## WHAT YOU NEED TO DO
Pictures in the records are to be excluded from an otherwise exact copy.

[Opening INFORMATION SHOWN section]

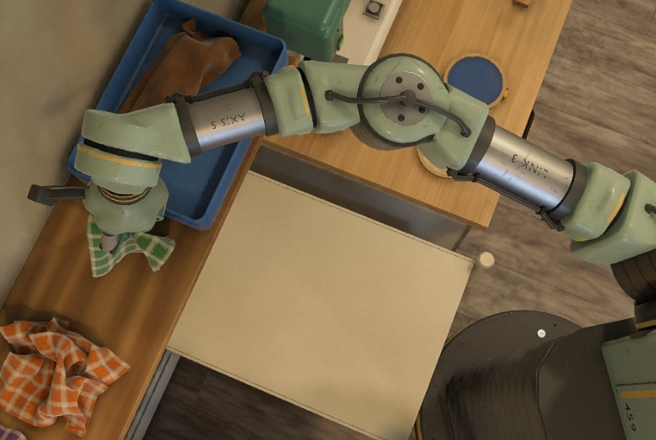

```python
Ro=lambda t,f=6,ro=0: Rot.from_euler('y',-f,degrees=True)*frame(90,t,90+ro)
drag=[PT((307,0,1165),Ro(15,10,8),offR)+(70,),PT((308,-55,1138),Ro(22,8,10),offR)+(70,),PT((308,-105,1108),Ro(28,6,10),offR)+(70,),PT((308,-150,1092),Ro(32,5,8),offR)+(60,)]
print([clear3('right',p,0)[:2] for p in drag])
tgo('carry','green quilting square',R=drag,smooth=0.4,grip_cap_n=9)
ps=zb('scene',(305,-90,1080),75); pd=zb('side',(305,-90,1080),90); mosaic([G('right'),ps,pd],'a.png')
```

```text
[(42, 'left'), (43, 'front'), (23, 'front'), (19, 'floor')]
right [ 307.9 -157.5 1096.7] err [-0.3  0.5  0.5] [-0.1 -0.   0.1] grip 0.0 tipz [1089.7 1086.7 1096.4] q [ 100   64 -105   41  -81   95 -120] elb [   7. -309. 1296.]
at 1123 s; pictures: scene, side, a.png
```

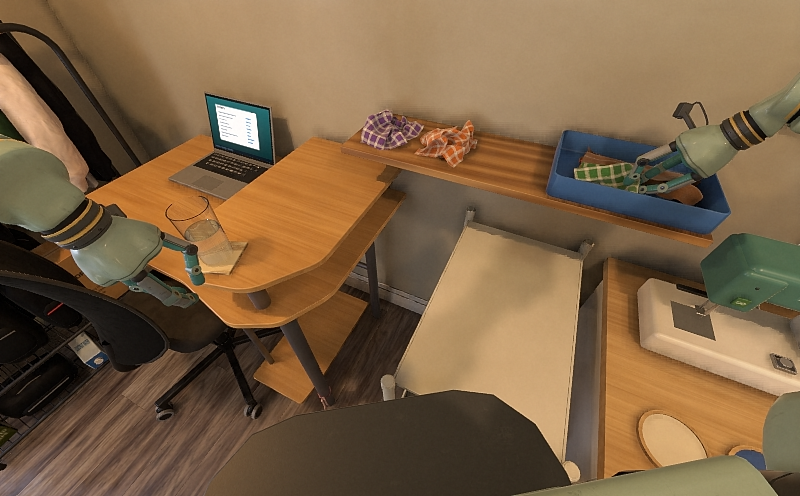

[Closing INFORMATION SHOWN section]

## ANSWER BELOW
```python
Ro=lambda t,f=6,ro=0: Rot.from_euler('y',-f,degrees=True)*frame(90,t,90+ro)
drag=[PT((307,0,1165),Ro(15,10,8),offR)+(70,),PT((308,-55,1138),Ro(22,8,10),offR)+(70,),PT((308,-105,1108),Ro(28,6,10),offR)+(70,),PT((308,-150,1092),Ro(32,5,8),offR)+(60,)]
print([clear3('right',p,0)[:2] for p in drag])
tgo('carry','green quilting square',R=drag,smooth=0.4,grip_cap_n=9)
ps=zb('scene',(305,-90,1080),75); pd=zb('side',(305,-90,1080),90); mosaic([G('right'),ps,pd],'a.png')
```

```text
[(42, 'left'), (43, 'front'), (23, 'front'), (19, 'floor')]
right [ 307.9 -157.5 1096.7] err [-0.3  0.5  0.5] [-0.1 -0.   0.1] grip 0.0 tipz [1089.7 1086.7 1096.4] q [ 100   64 -105   41  -81   95 -120] elb [   7. -309. 1296.]
at 1123 s; pictures: scene, side, a.png
```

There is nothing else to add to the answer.